What’s next in U.S.-China trade deal?

By Jennifer Whitlock

After an eight-month review, U.S. Trade Representative (USTR) Katherine Tai has begun talks with China about the bilateral trade agreement between the two nations.

Virtual meetings between Tai and China’s Vice Premier Liu He were initiated in early October after she delivered a speech detailing U.S. concerns and expectations with the agreement.

During her speech at the Center for Strategic and International Studies (CSIS), Tai said the interaction and relationship between the world’s two largest economies affects not only the U.S. and China, but billions of people in other nations.
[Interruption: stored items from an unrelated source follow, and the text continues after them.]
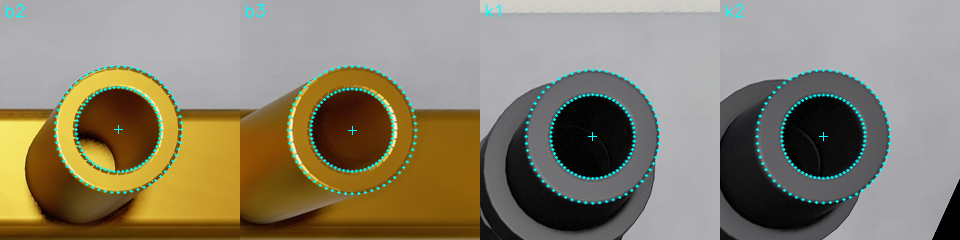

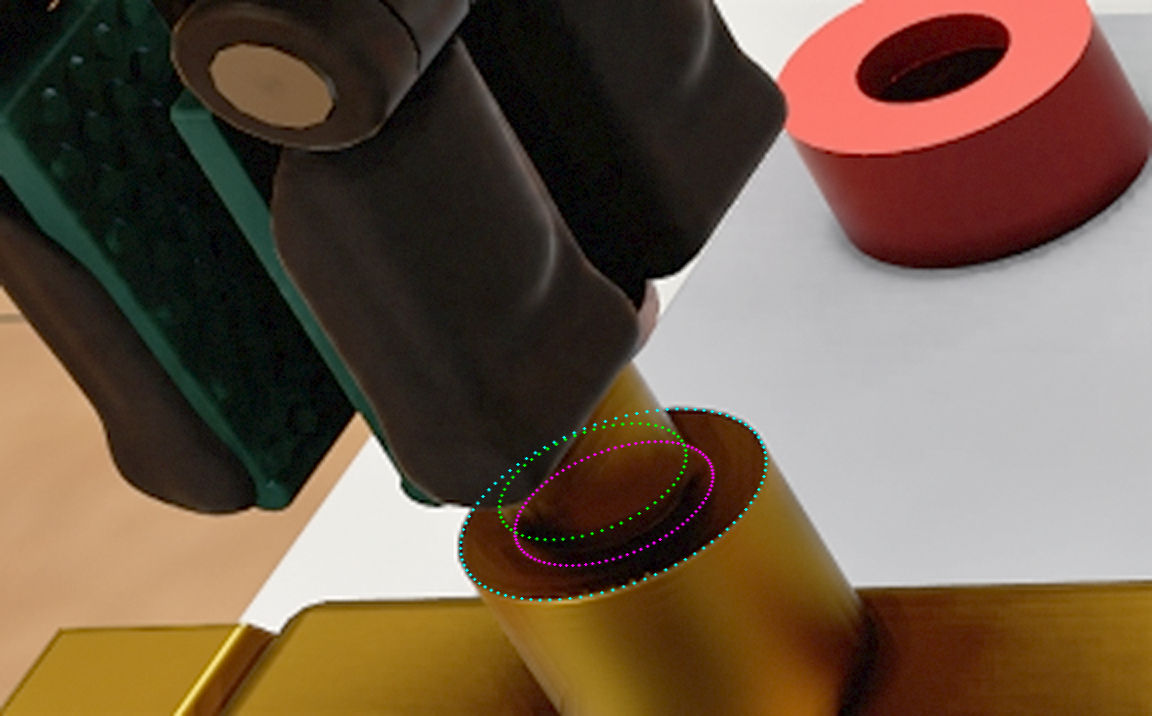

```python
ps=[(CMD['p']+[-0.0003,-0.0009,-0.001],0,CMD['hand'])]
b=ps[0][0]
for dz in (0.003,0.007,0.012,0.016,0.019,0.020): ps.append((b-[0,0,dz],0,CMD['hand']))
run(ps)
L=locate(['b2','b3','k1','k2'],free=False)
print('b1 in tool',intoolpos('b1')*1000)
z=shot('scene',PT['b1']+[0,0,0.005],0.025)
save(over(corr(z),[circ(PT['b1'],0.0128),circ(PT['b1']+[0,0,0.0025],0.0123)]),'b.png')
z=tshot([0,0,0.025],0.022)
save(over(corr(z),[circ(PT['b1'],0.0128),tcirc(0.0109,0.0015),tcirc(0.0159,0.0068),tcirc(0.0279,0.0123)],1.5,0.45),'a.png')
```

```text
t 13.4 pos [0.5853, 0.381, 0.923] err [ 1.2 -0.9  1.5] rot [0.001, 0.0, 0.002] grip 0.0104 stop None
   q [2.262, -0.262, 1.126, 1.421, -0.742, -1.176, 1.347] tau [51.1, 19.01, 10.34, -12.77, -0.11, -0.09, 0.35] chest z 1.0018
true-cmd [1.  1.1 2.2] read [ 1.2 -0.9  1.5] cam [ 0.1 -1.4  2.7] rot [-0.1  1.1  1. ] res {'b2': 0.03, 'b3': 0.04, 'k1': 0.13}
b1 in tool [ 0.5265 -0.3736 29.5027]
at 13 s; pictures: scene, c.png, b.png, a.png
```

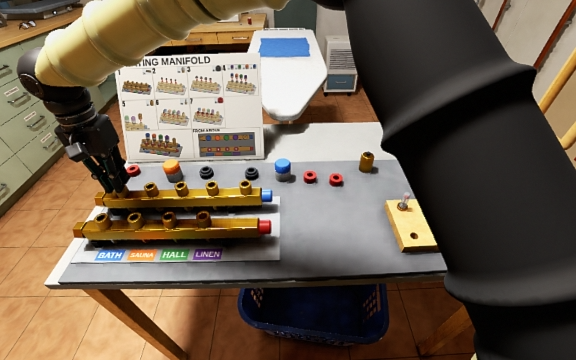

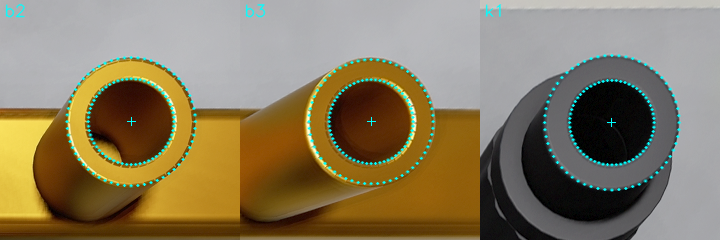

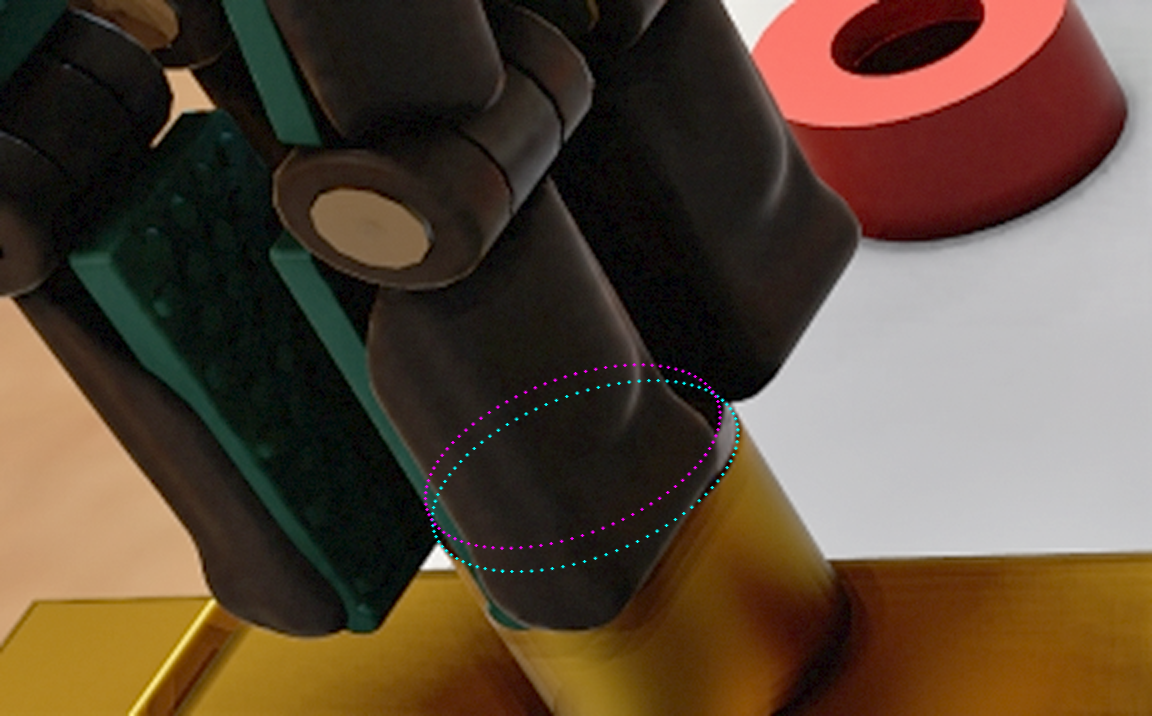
“I have said this before and I will continue to say it: the U.S.-China trade and economic relationship is one of profound consequence. This bilateral relationship is complex and competitive,” she said. “For too long, China’s lack of adherence to global trading norms has undercut the prosperity of Americans and others around the world. It is increasingly clear that China’s plans do not include meaningful reforms to address the concerns shared by the U.S. and many other countries.”

The U.S. agricultural sector was repeatedly mentioned. Tai said agricultural purchases by China are an area in which the U.S. has seen progress under the phase one trade agreement and that U.S. agricultural exports were stabilized by the temporary deal.
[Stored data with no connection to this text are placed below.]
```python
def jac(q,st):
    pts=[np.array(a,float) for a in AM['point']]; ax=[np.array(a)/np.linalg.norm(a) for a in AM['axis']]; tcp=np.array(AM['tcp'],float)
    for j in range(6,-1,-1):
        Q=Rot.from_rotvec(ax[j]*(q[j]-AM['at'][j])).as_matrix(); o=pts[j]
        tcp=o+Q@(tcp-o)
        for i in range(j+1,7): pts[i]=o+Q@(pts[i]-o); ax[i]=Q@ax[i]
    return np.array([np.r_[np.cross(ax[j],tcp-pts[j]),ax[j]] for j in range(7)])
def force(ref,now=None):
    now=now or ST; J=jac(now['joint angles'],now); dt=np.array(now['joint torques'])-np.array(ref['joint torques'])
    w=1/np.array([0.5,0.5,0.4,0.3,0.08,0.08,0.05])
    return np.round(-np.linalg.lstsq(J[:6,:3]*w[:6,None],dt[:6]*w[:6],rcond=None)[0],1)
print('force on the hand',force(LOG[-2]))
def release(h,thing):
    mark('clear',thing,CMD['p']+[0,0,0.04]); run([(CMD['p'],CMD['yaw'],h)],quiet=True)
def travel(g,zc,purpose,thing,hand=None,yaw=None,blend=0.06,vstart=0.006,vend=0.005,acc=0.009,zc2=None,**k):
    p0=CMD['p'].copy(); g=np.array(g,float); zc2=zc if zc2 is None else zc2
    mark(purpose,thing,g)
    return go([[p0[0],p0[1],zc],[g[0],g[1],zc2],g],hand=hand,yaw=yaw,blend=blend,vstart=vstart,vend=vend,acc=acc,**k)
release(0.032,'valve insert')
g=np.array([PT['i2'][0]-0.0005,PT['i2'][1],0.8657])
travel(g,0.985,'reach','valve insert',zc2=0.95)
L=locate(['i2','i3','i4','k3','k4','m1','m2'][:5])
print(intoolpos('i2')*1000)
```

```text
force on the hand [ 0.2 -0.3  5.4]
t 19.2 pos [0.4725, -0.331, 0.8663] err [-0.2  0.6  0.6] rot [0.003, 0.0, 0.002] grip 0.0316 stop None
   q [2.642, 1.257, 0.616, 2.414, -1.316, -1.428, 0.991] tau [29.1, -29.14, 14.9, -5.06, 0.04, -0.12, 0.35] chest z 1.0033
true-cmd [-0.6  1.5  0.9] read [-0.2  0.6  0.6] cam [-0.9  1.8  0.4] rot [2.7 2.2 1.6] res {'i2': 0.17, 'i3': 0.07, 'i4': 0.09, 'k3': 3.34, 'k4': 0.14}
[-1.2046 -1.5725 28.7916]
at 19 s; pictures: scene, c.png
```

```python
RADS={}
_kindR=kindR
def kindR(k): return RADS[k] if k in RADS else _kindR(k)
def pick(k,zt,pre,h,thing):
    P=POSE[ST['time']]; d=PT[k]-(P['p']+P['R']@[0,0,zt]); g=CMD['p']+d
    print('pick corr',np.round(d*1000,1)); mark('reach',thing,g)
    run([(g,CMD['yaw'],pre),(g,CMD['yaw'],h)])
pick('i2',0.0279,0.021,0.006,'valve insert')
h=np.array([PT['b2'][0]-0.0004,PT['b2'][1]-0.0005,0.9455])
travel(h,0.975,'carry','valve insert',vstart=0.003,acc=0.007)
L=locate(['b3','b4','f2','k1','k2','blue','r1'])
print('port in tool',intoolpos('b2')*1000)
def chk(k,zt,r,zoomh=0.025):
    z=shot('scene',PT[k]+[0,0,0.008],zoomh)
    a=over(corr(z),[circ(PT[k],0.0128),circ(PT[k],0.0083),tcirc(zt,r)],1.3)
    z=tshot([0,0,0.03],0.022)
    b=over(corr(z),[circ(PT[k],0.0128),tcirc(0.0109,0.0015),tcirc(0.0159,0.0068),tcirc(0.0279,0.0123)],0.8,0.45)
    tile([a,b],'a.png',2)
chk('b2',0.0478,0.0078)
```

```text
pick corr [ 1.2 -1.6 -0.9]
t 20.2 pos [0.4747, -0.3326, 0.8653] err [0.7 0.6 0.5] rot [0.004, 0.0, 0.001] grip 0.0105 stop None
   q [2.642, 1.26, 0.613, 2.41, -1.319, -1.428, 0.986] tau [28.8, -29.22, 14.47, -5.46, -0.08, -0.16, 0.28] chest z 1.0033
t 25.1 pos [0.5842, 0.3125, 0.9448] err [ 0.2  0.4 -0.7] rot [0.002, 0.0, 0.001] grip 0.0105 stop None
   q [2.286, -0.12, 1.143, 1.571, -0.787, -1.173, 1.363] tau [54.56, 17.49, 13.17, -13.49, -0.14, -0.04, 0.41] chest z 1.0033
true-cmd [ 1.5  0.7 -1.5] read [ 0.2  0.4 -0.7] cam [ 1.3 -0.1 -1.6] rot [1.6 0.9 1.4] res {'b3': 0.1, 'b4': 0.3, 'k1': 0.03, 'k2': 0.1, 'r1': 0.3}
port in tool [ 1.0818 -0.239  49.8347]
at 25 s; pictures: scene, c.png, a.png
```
However, she noted China’s deployment of regulations that limit or threaten market access for American farmers and ranchers has left U.S. agriculture on an unequal playing field.

“While we have seen more exports to China in recent years, market share is shrinking and agriculture remains an unpredictable sector for U.S. farmers and ranchers who have come to rely heavily on this market,” she said.

With the phase one trade agreement set to expire Dec. 31, U.S. agricultural organizations are closely watching the USTR’s movements on the issue.

In late August, American Farm Bureau Federation (AFBF) President Zippy Duvall sent Tai and U.S. Secretary of Agriculture Tom Vilsack a letter asking the administrators to consider the impact of trade actions on U.S. farmers and ranchers.

“Farm Bureau strongly urges you to resolve trade concerns with China within the boundaries of the U.S.-China phase one agreement and work to extend purchase commitments,” Duvall wrote.

Last year, China committed to purchasing $34 billion in U.S. goods and services, but totals were closer to $27.2 billion. Although it is behind in purchase commitments for manufacturing and energy, China is much closer to meeting agreements of agricultural purchases. From January to August 2021, the U.S. exported nearly $18 billion of agricultural products, according to an analysis by AFBF Economist Veronica Neigh.

“We believe the cumulative exports to China needs to be about $20 billion, at this point, in January through August,” Neigh said during an AFBF Newsline podcast episode in late September. “So, that means they’re only 12% behind where they need to be in order to reach the 2021 total value.”

China’s state news agency, Xinhau, reported after the first talk Liu asked the U.S. to eliminate tariffs and sanctions and clarified China’s position on its “economic development model and industrial policies.”

No specific trade issues or any one industrial sector were mentioned by Xinhua in the statement.

USTR also released a short statement after the first talk saying the two sides would consult on “certain outstanding issues.”